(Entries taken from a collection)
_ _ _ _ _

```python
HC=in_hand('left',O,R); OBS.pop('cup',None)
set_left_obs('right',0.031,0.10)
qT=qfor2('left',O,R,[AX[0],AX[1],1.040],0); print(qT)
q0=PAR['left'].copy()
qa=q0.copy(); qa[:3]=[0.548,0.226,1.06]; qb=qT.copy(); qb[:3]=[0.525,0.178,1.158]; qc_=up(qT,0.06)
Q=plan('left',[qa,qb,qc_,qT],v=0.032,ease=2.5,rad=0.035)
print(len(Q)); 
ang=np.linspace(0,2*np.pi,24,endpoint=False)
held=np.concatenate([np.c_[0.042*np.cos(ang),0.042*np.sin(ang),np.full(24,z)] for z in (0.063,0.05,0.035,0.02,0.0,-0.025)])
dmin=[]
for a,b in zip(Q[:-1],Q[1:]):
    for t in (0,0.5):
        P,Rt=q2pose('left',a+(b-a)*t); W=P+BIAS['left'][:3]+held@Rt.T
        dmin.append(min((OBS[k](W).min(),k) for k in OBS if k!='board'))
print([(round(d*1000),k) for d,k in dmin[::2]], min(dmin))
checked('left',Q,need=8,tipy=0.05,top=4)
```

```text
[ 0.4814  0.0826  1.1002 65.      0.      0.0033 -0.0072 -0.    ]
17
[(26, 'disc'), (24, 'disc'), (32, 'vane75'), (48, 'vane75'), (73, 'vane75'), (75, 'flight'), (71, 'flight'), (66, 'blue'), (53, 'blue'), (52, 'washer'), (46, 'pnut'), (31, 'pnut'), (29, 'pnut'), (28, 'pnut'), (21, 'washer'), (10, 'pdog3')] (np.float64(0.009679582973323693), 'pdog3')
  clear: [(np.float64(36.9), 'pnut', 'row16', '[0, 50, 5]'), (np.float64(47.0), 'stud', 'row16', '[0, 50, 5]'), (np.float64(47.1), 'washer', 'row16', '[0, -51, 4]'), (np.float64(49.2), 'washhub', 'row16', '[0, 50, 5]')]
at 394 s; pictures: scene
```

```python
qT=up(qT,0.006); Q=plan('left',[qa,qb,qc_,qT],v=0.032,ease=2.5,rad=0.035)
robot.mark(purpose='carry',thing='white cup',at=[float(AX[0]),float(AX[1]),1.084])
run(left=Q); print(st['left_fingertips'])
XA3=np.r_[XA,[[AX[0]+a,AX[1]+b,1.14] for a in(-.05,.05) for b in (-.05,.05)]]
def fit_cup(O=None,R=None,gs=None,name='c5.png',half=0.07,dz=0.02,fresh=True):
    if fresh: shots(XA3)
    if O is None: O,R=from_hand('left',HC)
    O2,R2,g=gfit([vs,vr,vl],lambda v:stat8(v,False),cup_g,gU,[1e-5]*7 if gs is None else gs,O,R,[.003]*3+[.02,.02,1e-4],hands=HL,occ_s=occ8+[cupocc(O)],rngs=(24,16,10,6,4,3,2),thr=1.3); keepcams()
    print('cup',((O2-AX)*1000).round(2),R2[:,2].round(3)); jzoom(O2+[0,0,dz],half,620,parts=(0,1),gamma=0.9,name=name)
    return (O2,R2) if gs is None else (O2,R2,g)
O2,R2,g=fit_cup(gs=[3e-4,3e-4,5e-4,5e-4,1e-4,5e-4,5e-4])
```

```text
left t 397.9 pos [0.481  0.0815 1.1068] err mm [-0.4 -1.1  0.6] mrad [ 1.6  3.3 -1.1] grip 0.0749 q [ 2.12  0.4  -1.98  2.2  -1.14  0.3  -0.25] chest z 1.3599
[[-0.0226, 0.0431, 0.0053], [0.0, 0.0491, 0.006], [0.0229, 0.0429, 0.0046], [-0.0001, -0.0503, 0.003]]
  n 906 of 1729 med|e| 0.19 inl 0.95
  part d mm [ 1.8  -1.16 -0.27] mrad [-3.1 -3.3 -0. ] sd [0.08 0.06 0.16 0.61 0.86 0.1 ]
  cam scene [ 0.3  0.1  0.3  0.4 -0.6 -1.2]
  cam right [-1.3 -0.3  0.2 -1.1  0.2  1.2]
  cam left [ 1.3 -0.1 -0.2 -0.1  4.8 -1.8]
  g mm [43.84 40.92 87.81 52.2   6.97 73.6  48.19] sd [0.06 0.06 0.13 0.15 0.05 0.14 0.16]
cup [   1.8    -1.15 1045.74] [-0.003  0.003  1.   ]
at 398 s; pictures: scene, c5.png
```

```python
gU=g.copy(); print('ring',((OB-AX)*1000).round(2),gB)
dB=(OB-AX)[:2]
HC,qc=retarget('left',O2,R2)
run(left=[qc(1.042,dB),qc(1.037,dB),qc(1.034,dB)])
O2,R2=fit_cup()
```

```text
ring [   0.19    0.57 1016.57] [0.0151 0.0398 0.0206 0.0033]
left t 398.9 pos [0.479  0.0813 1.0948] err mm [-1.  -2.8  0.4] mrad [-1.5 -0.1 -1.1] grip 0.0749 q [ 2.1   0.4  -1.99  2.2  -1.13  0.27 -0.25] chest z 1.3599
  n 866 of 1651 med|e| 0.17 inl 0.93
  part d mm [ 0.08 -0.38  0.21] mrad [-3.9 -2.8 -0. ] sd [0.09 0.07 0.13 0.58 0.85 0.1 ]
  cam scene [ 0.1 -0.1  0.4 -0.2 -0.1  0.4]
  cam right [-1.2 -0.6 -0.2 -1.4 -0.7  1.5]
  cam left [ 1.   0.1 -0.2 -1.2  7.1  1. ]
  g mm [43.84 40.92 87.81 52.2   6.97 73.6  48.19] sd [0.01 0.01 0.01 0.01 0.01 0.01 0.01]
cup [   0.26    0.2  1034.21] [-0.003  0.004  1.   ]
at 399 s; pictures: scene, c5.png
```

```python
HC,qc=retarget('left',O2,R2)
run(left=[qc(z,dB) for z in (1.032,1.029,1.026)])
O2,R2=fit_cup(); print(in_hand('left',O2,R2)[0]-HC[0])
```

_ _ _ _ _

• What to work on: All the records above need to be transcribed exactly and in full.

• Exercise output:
```python
HC=in_hand('left',O,R); OBS.pop('cup',None)
set_left_obs('right',0.031,0.10)
qT=qfor2('left',O,R,[AX[0],AX[1],1.040],0); print(qT)
q0=PAR['left'].copy()
qa=q0.copy(); qa[:3]=[0.548,0.226,1.06]; qb=qT.copy(); qb[:3]=[0.525,0.178,1.158]; qc_=up(qT,0.06)
Q=plan('left',[qa,qb,qc_,qT],v=0.032,ease=2.5,rad=0.035)
print(len(Q)); 
ang=np.linspace(0,2*np.pi,24,endpoint=False)
held=np.concatenate([np.c_[0.042*np.cos(ang),0.042*np.sin(ang),np.full(24,z)] for z in (0.063,0.05,0.035,0.02,0.0,-0.025)])
dmin=[]
for a,b in zip(Q[:-1],Q[1:]):
    for t in (0,0.5):
        P,Rt=q2pose('left',a+(b-a)*t); W=P+BIAS['left'][:3]+held@Rt.T
        dmin.append(min((OBS[k](W).min(),k) for k in OBS if k!='board'))
print([(round(d*1000),k) for d,k in dmin[::2]], min(dmin))
checked('left',Q,need=8,tipy=0.05,top=4)
```

```text
[ 0.4814  0.0826  1.1002 65.      0.      0.0033 -0.0072 -0.    ]
17
[(26, 'disc'), (24, 'disc'), (32, 'vane75'), (48, 'vane75'), (73, 'vane75'), (75, 'flight'), (71, 'flight'), (66, 'blue'), (53, 'blue'), (52, 'washer'), (46, 'pnut'), (31, 'pnut'), (29, 'pnut'), (28, 'pnut'), (21, 'washer'), (10, 'pdog3')] (np.float64(0.009679582973323693), 'pdog3')
  clear: [(np.float64(36.9), 'pnut', 'row16', '[0, 50, 5]'), (np.float64(47.0), 'stud', 'row16', '[0, 50, 5]'), (np.float64(47.1), 'washer', 'row16', '[0, -51, 4]'), (np.float64(49.2), 'washhub', 'row16', '[0, 50, 5]')]
at 394 s; pictures: scene
```

```python
qT=up(qT,0.006); Q=plan('left',[qa,qb,qc_,qT],v=0.032,ease=2.5,rad=0.035)
robot.mark(purpose='carry',thing='white cup',at=[float(AX[0]),float(AX[1]),1.084])
run(left=Q); print(st['left_fingertips'])
XA3=np.r_[XA,[[AX[0]+a,AX[1]+b,1.14] for a in(-.05,.05) for b in (-.05,.05)]]
def fit_cup(O=None,R=None,gs=None,name='c5.png',half=0.07,dz=0.02,fresh=True):
    if fresh: shots(XA3)
    if O is None: O,R=from_hand('left',HC)
    O2,R2,g=gfit([vs,vr,vl],lambda v:stat8(v,False),cup_g,gU,[1e-5]*7 if gs is None else gs,O,R,[.003]*3+[.02,.02,1e-4],hands=HL,occ_s=occ8+[cupocc(O)],rngs=(24,16,10,6,4,3,2),thr=1.3); keepcams()
    print('cup',((O2-AX)*1000).round(2),R2[:,2].round(3)); jzoom(O2+[0,0,dz],half,620,parts=(0,1),gamma=0.9,name=name)
    return (O2,R2) if gs is None else (O2,R2,g)
O2,R2,g=fit_cup(gs=[3e-4,3e-4,5e-4,5e-4,1e-4,5e-4,5e-4])
```

```text
left t 397.9 pos [0.481  0.0815 1.1068] err mm [-0.4 -1.1  0.6] mrad [ 1.6  3.3 -1.1] grip 0.0749 q [ 2.12  0.4  -1.98  2.2  -1.14  0.3  -0.25] chest z 1.3599
[[-0.0226, 0.0431, 0.0053], [0.0, 0.0491, 0.006], [0.0229, 0.0429, 0.0046], [-0.0001, -0.0503, 0.003]]
  n 906 of 1729 med|e| 0.19 inl 0.95
  part d mm [ 1.8  -1.16 -0.27] mrad [-3.1 -3.3 -0. ] sd [0.08 0.06 0.16 0.61 0.86 0.1 ]
  cam scene [ 0.3  0.1  0.3  0.4 -0.6 -1.2]
  cam right [-1.3 -0.3  0.2 -1.1  0.2  1.2]
  cam left [ 1.3 -0.1 -0.2 -0.1  4.8 -1.8]
  g mm [43.84 40.92 87.81 52.2   6.97 73.6  48.19] sd [0.06 0.06 0.13 0.15 0.05 0.14 0.16]
cup [   1.8    -1.15 1045.74] [-0.003  0.003  1.   ]
at 398 s; pictures: scene, c5.png
```

```python
gU=g.copy(); print('ring',((OB-AX)*1000).round(2),gB)
dB=(OB-AX)[:2]
HC,qc=retarget('left',O2,R2)
run(left=[qc(1.042,dB),qc(1.037,dB),qc(1.034,dB)])
O2,R2=fit_cup()
```

```text
ring [   0.19    0.57 1016.57] [0.0151 0.0398 0.0206 0.0033]
left t 398.9 pos [0.479  0.0813 1.0948] err mm [-1.  -2.8  0.4] mrad [-1.5 -0.1 -1.1] grip 0.0749 q [ 2.1   0.4  -1.99  2.2  -1.13  0.27 -0.25] chest z 1.3599
  n 866 of 1651 med|e| 0.17 inl 0.93
  part d mm [ 0.08 -0.38  0.21] mrad [-3.9 -2.8 -0. ] sd [0.09 0.07 0.13 0.58 0.85 0.1 ]
  cam scene [ 0.1 -0.1  0.4 -0.2 -0.1  0.4]
  cam right [-1.2 -0.6 -0.2 -1.4 -0.7  1.5]
  cam left [ 1.   0.1 -0.2 -1.2  7.1  1. ]
  g mm [43.84 40.92 87.81 52.2   6.97 73.6  48.19] sd [0.01 0.01 0.01 0.01 0.01 0.01 0.01]
cup [   0.26    0.2  1034.21] [-0.003  0.004  1.   ]
at 399 s; pictures: scene, c5.png
```

```python
HC,qc=retarget('left',O2,R2)
run(left=[qc(z,dB) for z in (1.032,1.029,1.026)])
O2,R2=fit_cup(); print(in_hand('left',O2,R2)[0]-HC[0])
```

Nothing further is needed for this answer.